Existe una explicación racional de este fenómeno. Es bien sabido que un sólido se vuelve líquido cuando se calienta, pero algunas sustancias pueden cambiar su estado también por la aplicación de una presión. En particular, los llamados fluidos tixotrópicos tienen, en reposo, una consistencia gelatinosa, pero se vuelven líquidos tan pronto resienten una fuerza externa.

El catsup es un ejemplo bien conocido de un fluido tixotrópico. Se ha vuelto un reflejo del hombre moderno agitar una botella de catsup antes de usarla, pues sabe por instinto que, gracias a ese movimiento brusco, la salsa se volverá líquida y fluirá suavemente de la botella.

Los líquidos tixotrópicos también se encuentran en estado natural, como las famosas arenas movedizas que se licuan bajo el peso de sus víctimas. En particular, cierto gel formado de cloro, hierro y agua tiene las mismas propiedades y apariencia que la sangre coagulada y se puede encontrar en regiones volcánicas, como los alrededores de Nápoles. Es muy posible que la famosa sangre de San Jenaro no sea, más que algún fluido de esta clase. El hecho de mover la ampolla de su lugar y darle algunas vueltas sería suficiente para producir la licuefacción milagrosa.

Si bien el culto a San Jenaro data del siglo V, se tienen informes del milagro sólo a partir del siglo XV. Por la época, se podría pensar que fue una broma, de alguno de los alquimistas que abundaban en esos tiempos. Desconozco si alguna vez se ha hecho un análisis químico de la reliquia, pero sospecho que sus custodios no lo permitirían. Después de todo, es difícil reconocer que se le ha tomado el pelo a generaciones de fieles con actos de ilusionismo.
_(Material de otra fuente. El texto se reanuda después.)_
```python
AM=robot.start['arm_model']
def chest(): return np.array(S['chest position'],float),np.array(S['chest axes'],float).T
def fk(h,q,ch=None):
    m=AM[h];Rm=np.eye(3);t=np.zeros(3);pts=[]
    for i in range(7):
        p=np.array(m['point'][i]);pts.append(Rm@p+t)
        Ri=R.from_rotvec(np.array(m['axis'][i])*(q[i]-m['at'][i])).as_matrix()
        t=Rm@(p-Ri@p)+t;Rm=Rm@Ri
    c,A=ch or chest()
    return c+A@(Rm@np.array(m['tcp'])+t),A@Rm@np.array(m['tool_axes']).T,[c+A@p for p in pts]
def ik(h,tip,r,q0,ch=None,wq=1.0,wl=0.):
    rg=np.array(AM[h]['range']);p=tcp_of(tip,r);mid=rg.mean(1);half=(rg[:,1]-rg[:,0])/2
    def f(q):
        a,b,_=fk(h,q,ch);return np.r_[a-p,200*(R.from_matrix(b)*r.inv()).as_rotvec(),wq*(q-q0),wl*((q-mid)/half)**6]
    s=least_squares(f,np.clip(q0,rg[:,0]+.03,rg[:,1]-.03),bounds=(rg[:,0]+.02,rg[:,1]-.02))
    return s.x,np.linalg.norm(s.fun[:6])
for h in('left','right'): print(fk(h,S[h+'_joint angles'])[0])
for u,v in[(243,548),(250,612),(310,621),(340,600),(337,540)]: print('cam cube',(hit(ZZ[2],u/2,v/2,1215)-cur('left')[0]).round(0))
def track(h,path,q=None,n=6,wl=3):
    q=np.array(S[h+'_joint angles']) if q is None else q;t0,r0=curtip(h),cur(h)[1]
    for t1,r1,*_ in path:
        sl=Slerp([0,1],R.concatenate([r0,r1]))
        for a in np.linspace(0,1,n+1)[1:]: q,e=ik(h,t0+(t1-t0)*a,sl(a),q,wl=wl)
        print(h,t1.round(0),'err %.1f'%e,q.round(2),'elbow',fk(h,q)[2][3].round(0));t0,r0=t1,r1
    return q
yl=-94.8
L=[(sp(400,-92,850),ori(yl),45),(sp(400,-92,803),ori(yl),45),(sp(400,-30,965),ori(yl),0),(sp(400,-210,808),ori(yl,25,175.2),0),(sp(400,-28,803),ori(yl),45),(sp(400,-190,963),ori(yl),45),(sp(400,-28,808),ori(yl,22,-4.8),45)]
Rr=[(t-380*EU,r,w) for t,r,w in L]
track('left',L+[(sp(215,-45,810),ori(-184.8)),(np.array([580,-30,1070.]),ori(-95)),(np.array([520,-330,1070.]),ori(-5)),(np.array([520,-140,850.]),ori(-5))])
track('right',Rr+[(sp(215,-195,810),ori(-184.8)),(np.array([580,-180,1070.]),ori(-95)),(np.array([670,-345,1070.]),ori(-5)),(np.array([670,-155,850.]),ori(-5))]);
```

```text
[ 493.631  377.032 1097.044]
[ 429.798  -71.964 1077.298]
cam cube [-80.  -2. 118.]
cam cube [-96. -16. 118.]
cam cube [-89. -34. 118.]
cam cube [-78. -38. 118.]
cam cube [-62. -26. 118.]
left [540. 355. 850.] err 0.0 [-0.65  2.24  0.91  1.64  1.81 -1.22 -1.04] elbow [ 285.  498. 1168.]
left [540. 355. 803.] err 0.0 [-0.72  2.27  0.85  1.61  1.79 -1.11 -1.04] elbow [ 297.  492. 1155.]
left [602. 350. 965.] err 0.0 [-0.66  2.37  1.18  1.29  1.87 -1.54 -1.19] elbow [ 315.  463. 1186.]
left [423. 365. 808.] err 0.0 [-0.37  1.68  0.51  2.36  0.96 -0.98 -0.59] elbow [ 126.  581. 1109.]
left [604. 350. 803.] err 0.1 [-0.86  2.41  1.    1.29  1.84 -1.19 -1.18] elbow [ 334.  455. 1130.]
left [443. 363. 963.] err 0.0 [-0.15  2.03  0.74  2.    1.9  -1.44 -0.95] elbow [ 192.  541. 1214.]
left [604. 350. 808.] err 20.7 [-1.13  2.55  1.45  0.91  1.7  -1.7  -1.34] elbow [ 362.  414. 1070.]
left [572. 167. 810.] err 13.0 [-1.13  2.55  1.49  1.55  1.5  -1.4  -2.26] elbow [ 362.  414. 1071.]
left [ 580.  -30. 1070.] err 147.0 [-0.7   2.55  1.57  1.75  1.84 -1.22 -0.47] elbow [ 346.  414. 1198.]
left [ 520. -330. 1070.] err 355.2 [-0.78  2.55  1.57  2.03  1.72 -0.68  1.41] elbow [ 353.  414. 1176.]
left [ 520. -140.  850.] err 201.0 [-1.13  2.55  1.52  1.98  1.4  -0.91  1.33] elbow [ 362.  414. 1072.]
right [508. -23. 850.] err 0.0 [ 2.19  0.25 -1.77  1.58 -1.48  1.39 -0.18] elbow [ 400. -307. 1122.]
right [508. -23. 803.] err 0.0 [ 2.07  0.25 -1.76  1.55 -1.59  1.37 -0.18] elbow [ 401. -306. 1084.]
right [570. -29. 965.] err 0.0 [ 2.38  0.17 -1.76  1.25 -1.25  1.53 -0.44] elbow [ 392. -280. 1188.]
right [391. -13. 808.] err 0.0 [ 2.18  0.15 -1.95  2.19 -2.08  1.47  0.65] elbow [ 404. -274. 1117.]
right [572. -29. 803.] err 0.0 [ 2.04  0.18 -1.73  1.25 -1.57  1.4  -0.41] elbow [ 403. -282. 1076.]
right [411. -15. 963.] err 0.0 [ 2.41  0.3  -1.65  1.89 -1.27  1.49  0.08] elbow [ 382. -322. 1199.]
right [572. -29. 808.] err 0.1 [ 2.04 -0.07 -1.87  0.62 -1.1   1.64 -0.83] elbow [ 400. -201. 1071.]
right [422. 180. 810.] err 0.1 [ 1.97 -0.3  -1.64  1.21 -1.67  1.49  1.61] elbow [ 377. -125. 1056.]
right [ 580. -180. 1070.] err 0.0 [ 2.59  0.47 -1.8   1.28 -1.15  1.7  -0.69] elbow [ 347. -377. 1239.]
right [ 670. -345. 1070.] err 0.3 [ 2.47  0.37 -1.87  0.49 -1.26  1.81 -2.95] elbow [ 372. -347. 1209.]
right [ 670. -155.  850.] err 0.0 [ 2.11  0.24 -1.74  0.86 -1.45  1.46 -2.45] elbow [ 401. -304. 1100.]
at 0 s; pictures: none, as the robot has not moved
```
Sea lo que fuere, los creyentes en los milagros no se dejarán convencer con argumentos científicos. Por su parte, los líderes espirituales conocen bien la enorme importancia de los actos simbólicos y no van a renunciar a ellos en aras de la verdad objetiva. Por supuesto, queda la posibilidad de que se trate de un verdadero milagro y que el contenido de la ampolla sea realmente la sangre de San Jenaro. El propósito de esta nota es señalar que existen otras explicaciones más racionales. Explicaciones hay para todos los gustos y las creencias.